Jumat, 30 April 2010

Quis Custodiet Ipsos Custodes?

Polisi, Jaksa, Ditjen Pajak, Ditjen Bea Cukui, termasuk parlemen adalah institusi negara yang memiliki fungsi pengawasan. Dalam hal ini mengawasi mengenai kamtibmas, kegiatan masyarakat di sektor keuangan, serta perilaku pemerintah. Karena itu pejabat negara yang bertanggung jawab pada institusi itu adalah orang-orang memiliki wewenang besar sekaligus tanggung jawab besar. Itu sebabnya sistem rekruitmen pada institusi tersebut haruslah memiliki tahapan-tahapan yang terpola dan berstandar baku.


Namun, dalam nuansa dinamika kehidupan yang semakin mengedepankan tampilan materi seperti saat ini, tentu saja ada pengaruh psikologi terhadap para pejabat pengawas itu. Terbongkarnya berbagai bentuk mafia hukum akhir-akhir ini membuktikan perihal itu. Demi materi semata untuk membiayai perilaku hedonistik, banyak pejabat pengawas yang kemudian berganti profesi menjadi menjadi pelacur. Ya, pelacur yang menjual kewenangan, jabatan sekaligus kehormatannya kepada siapa saja yang bersedia membelinya.

Maka, agar tidak beralih profesi menjadi pelacur, para pejabat pengawas itu pun harus diawasi. Quis custodiet ipsos custodes? Siapakah yang mengawasi pengawas? Tentu saja pemilik kedaulalatan, yakni rakyat! Sebab jika dirunut dari awalnya, para pejabat pengawas itu memangku jabatannya memang mendapatkan mandat dari rakyat. Jabatan itu diperolehnya berdasarkan kontrak sosial melalui penyelenggaraan pemilihan umum, baik pilpres maupun pileg.

Itulah sebabnya, guru besar sosiologi hukum Indonesia Prof. Satjipto Rahardjo mengatakan, anarkhisme massa merupakan akibat langsung dari ketidakmampuan perangkat negara –termasuk perangkat hukum– melaksanakan mandat rakyat. Ketika banyak terjadi pelaku kejahatan dibebaskan atau dibiarkan begitu saja, maka kemudian rakyat mengambil alih mandatnya itu kembali. Saat itulah rakyat bertindak selaku polisi, jaksa, sekaligus hakimnya. Terjadilah eigen richting, tindakan main hakim sendiri!

Ketidaksadaran
Saat ini rakyat semakin sadar akan hak-haknya sebagai warga negara. Runtuhnya Orde Baru merupakan contoh konkrit dari akibat rasa kekesalan sosial yang sudah berada pada level puncak. Mandat rakyat itu pun ditarik kembali secara paksa! Saat itu tampaknya rakyat berani bertaruh apa saja untuk merebut mandatnya itu. Jangankan harta benda, kematian pun mereka siap menjemputnya. Organ negara di bidang keamanan, seperti tentara dan polisi, di mata rakyat adalah warga negara juga. Artinya, mereka tidak perlu ditakuti, tapi perlu disadarkan dari ketidaksadaran struktural bahwa mereka berasal dari rakyat dan bekerja untuk rakyat.
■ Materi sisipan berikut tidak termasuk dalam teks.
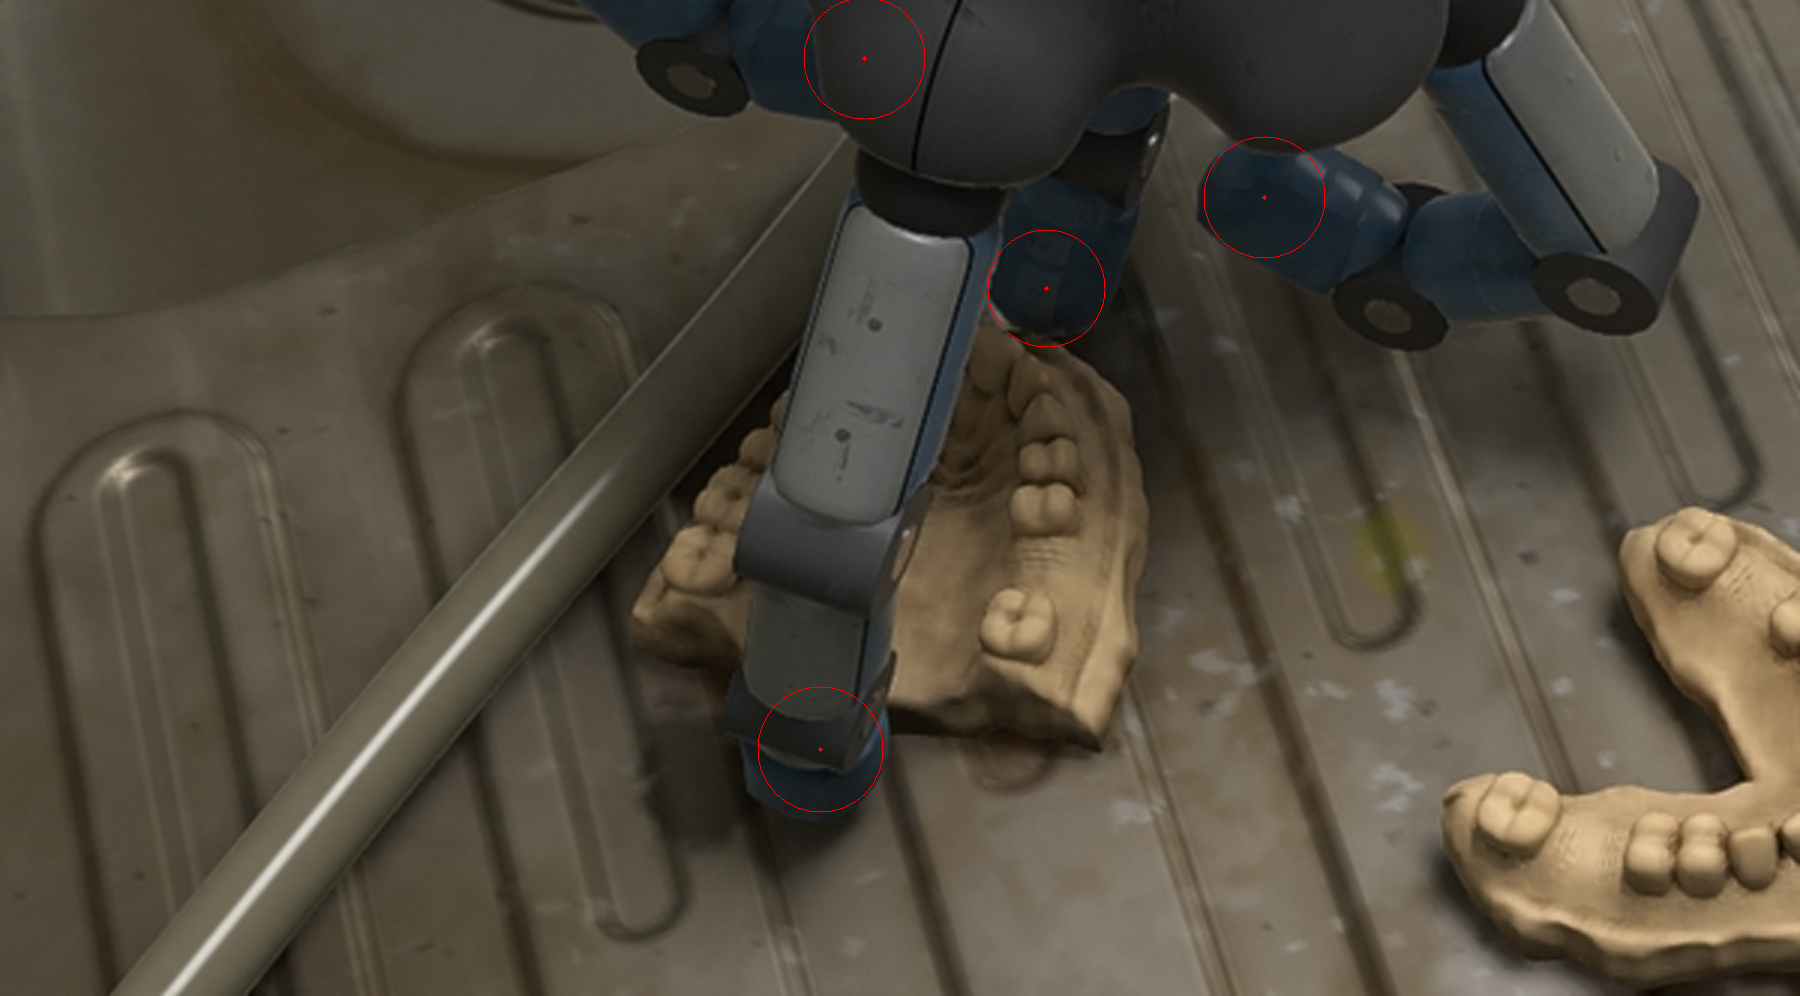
Kini, tampaknya ketaksadaran struktural itu menghinggapi banyak pejabat tinggi di Republik ini. Mereka memiliki anggapan bahwa uang negara negara yang bersumber dari pajak rakyat itu, seperti harta peninggalan nenek moyangnya. Karena itu mereka merasa memiliki wewenang untuk menggerogotinya (baca: korupsi) seenak udelnya tanpa moral dan rasa malu. Dalam keadaan seperti itu tentu saja mereka dapat dikatagorikan musuh negara, bahkan musuh nomor wahid!
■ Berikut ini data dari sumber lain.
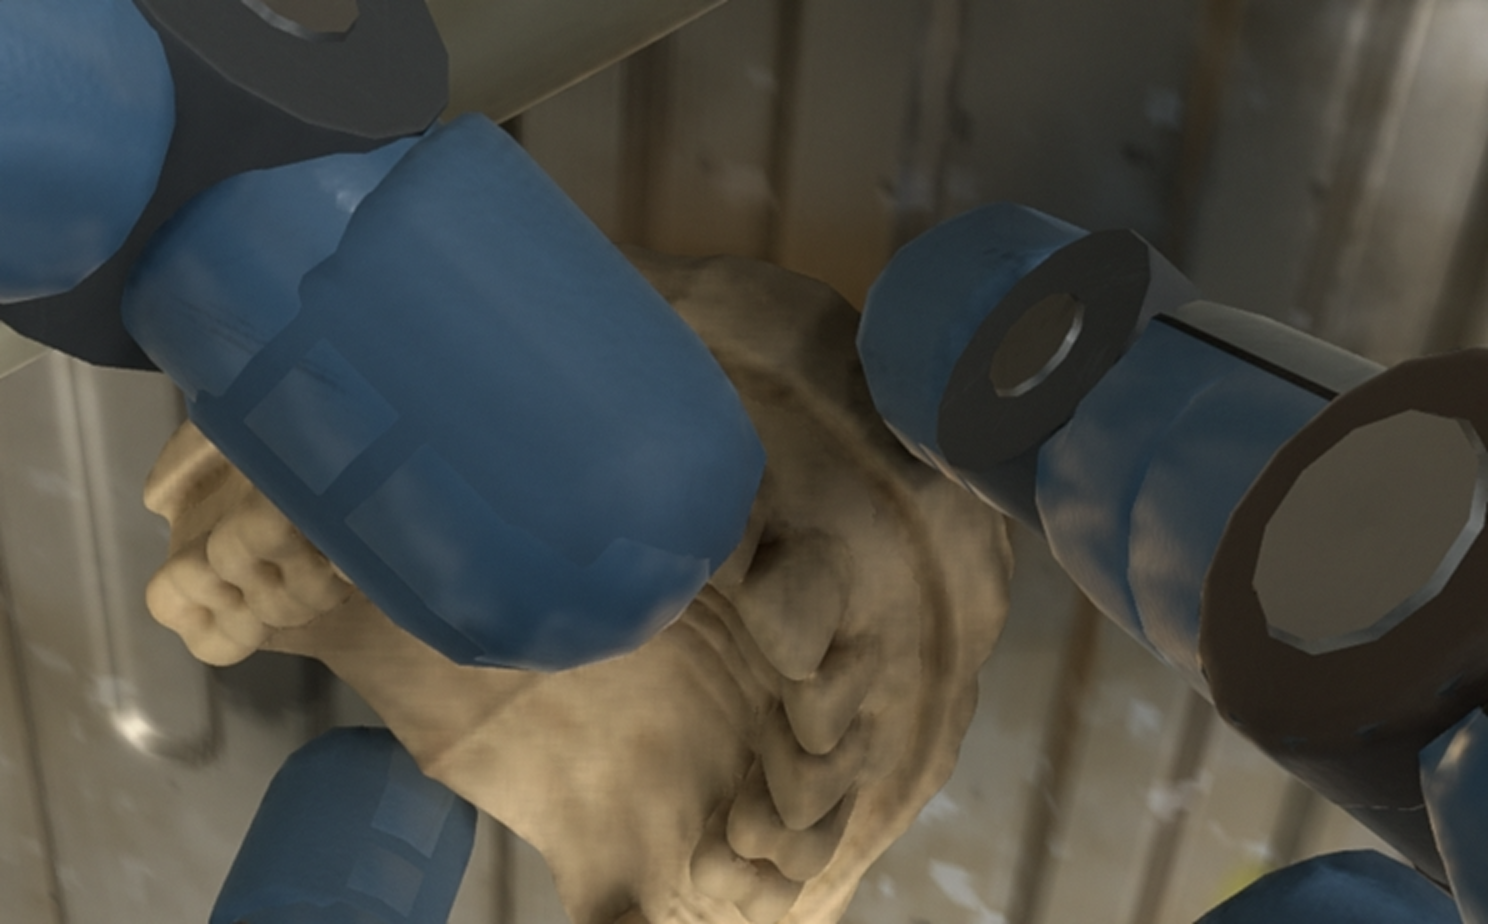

Dibandingkan dengan tindakan pengebom bunuh diri, tindakan koruptor lebih sadis. Sebab korupsi mengakibatkan kerugiannya lebih luas, serta merugikan rakyat banyak, terutama rakyat pada lapisan paling bawah. Karena itu penjatuhan hukuman mati terhadap koruptor layak diberlakukan di negeri ini. Imam Samudra cs. memang dihukum mati, tetapi relatif lebih terhormat, sebab mereka berani mati demi mempertahankan kebenaran yang diyakininya. Tapi koruptor tidak berani mati, hanya memiliki keberanian mencuri!